11. Paragraph 9HI Mayoral Management Arrangements: Failing Councils: This provision would permit the Secretary of State to give a direction requiring the Local Authority, if it was failing, to make alternative arrangements as the Secretary of State considers appropriate. Whilst this might be a useful one in theory, it is difficult to see how any Secretary of State would prescribe an "alternative arrangement" which was not an "Executive Arrangement" or a "Committee System" mentioned earlier. This provision may, therefore, be of little or no effect in practice.

12. Chapter 3 – The Committee System: Under these provisions, the Secretary of State has the power to prohibit delegation of functions. This is not felt to be necessary under Localism and each Local Authority should determine its own objectives with regard to the Committee System. Likewise, it should be a matter for those Authorities to determine the type of Overview and Scrutiny arrangements that they want and it should be left to those Local Authorities to determine within the broad parameters of the powers prescribed to Overview and Scrutiny Committees under the Executive - Leader and Cabinet and Elected Mayor and Cabinet - Models.

13 Chapter 4 – Changing Governance Arrangements:

(a) These provisions require the Local Authority to publish in one or more newspapers circulating in its area an appropriate notice.

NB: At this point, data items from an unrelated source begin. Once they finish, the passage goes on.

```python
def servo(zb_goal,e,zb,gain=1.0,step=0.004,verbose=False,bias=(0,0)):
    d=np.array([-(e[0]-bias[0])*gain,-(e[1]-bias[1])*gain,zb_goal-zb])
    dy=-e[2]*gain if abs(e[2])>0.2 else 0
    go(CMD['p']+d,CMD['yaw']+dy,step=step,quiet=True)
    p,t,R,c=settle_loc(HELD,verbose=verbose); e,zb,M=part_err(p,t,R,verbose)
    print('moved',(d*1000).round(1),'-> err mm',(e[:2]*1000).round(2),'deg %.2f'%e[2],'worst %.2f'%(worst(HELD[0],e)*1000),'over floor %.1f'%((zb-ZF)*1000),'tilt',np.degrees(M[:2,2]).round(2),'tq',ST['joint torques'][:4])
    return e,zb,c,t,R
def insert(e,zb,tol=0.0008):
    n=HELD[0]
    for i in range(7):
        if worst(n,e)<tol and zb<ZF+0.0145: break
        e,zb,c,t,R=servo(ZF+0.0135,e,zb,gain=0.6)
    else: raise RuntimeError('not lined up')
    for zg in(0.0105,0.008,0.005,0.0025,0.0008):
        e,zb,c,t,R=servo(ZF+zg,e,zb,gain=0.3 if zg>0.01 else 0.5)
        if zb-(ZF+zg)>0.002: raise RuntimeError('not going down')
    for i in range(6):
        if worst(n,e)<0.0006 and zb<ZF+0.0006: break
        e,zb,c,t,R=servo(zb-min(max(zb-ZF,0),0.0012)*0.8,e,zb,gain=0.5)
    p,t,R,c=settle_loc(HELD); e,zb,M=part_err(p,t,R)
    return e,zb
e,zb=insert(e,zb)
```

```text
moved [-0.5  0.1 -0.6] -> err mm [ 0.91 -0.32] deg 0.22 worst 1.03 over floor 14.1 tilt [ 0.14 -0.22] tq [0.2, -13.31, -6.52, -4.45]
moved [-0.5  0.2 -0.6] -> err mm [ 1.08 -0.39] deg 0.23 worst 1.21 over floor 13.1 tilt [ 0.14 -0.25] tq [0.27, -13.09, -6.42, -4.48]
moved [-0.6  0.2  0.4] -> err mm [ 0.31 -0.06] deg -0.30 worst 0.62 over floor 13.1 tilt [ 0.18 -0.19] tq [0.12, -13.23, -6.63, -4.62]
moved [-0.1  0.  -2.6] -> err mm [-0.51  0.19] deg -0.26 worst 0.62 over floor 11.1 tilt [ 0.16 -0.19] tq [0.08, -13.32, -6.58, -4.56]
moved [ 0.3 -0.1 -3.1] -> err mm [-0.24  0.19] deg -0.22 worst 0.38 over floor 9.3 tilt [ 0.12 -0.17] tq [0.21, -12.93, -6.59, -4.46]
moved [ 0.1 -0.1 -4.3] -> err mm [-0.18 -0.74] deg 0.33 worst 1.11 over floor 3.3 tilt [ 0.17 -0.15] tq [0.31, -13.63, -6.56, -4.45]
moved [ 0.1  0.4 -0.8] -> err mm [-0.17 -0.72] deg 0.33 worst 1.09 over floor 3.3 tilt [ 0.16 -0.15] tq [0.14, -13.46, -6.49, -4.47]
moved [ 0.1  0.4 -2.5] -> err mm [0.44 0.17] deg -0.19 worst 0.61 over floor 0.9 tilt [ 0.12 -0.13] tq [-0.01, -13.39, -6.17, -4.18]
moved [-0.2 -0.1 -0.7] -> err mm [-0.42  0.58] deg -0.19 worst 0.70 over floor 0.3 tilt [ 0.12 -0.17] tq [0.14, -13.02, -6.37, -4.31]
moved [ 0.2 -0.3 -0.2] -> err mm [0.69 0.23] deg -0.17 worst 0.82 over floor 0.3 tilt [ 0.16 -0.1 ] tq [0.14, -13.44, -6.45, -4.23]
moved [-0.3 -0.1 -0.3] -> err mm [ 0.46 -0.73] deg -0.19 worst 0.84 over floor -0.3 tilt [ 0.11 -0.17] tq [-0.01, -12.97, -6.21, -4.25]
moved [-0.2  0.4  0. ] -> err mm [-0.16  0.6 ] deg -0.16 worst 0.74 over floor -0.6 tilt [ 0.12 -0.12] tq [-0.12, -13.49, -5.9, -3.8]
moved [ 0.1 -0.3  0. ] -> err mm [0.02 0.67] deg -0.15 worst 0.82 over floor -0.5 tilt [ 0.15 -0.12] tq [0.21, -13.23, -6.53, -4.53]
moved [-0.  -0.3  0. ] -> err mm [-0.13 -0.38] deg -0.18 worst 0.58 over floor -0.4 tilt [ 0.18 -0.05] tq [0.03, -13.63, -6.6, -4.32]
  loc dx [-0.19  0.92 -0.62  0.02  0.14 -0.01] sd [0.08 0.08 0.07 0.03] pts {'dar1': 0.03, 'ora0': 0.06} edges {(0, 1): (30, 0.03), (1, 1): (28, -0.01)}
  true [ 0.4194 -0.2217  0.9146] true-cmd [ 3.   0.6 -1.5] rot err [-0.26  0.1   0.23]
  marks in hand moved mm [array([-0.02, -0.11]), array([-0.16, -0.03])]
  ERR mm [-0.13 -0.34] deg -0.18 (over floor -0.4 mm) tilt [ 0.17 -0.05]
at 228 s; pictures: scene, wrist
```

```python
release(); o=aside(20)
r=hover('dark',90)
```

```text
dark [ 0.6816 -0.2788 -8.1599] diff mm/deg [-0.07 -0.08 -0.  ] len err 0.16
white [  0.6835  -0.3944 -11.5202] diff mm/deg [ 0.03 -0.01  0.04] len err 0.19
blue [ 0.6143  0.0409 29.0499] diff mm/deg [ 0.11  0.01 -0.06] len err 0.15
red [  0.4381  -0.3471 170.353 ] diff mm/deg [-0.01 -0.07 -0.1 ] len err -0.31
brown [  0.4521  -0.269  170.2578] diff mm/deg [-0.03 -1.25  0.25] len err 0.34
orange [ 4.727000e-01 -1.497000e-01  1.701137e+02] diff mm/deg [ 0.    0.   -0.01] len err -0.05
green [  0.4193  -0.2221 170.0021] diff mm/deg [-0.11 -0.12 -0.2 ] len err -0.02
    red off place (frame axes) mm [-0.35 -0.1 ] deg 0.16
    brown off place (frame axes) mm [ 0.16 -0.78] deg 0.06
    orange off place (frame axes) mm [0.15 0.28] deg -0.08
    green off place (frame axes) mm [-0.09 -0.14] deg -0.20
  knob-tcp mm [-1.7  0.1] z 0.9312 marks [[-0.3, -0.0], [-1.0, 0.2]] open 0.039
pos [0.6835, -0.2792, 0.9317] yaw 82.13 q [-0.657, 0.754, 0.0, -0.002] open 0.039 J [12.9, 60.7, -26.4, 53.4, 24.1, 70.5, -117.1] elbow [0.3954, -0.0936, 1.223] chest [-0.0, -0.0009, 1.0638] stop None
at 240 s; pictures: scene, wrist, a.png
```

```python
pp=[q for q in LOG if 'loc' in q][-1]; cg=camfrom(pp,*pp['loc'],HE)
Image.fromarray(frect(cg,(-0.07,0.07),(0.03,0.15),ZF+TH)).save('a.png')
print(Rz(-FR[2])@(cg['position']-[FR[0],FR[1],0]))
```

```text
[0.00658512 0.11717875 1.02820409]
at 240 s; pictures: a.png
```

Publication should be left to the determination of the Local Authorities and not prescribed with regard to local newspapers as adverts in the same are quite costly and do not reach all sections of the local community.

(b) Where a referendum for an Elected Mayor is held, the Council must pass a resolution to implement the new governance arrangements within a period of 28 days of a referendum outcome. In terms of the petition and threshold for a referendum, it remains, for the time being, at 5% of the number of Local Government electors. However, the Impact Assessment "creating Executive Mayors in the 12 largest English cities" on page 9 at sub-paragraph (h) gives a clear steer that the Government "now proposes to reduce, by regulations, the petition threshold for instigating mayoral referendums from 5% to 1% of the electorate". The Government is asked to resist such a move, as the 5% limit has stood the test of time and continues to be appropriate to avoid unnecessary expenditure.

I hope the above contributions are of some assistance to your Committee and confirm that our Bar Association has no objection to the publication of this submission.

The Bar Association represents barristers employed in Local Government and the Public Services. The Bar Association is a direct successor of the Society of Local Government Barristers, which had been in existence since 1945, and of the Bar Association of Local Government, which had been formed in 1977. We currently have a membership database that exceeds 110 members.